Conventional processes operate on fragmented technology that obstruct flow of information. “The need for flexibility to quickly adapt to disruptions has never been more prevalent than today. The lack of visibility deprives businesses of the benefits of data – in-depth understanding of vulnerabilities and strengths, areas for improvement and seamless adherence to regulations. However, the key benefit businesses lose out on is the ability to make timely and more informed decisions, especially in disruptive times,” explains Garg.

Visibility could be the key to flexible supply chains in fast moving markets. “Real-time data helps businesses avoid the worst effects of disruptions. Businesses can know the moment a disruption occurs and respond quickly. Combine real-time data with advanced analytics, and they can simulate several scenarios using advanced analytics to evaluate the best option – does moving from truck to rail make sense? Does rerouting around a storm save time? Should businesses hold shipments for a day and wait for a storm to pass?” Gargmuses.

Need for supply chain digitization
As the COVID-19 situation has delineated, a lack of visibility across the entire supply chain can result in unprecedented breakdowns at both the demand and supply sides of the equation. Digital solutions have presented efficacies in helping address primary industry challenges pertaining to the pandemic.

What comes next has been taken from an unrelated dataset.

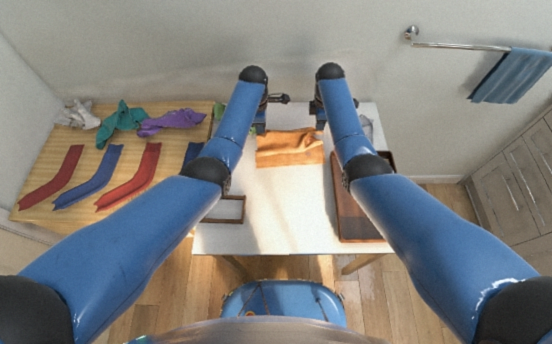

“Organizations are unable to assess the risk profile from their supply base [including the supplier’s supplier] along with the extended ecosystem [logistics and financial partners] to respond rapidly. Compounding the situation, much of the required data is located across various systems and complex to understand and team members, who are now working remotely, lack the skills to take action,” flags Garg.

Another key challenge facing agri-businesses is the focus on cash management as the markets recover. While the spotlight before COVID-19 was on broader “transformation” efforts, the sudden slowing and even complete breakdown in key markets has brought with it an increased review on efficiencies and savings. Due to the limited digitization efforts, organizations are burdened with higher processing costs while reducing time the team can focus on higher value activities of working with suppliers.

Additionally, he flags that communications across the ecosystem occurs disconnected from actual information flows related to business processes, resulting in back-and-forth status updates and complex handoffs that diminish efficiencies and responsiveness to market dynamics.

“Ultimately the future for commodity management is digital. The cloud offers an ideal option because it not only provides a way to quickly adapt to unique and complex operations but also respond faster to disruptions as they occur. It also better supports the remote nature of work but allows for the broader inclusion and collaboration across the value chain,” concludes Garg.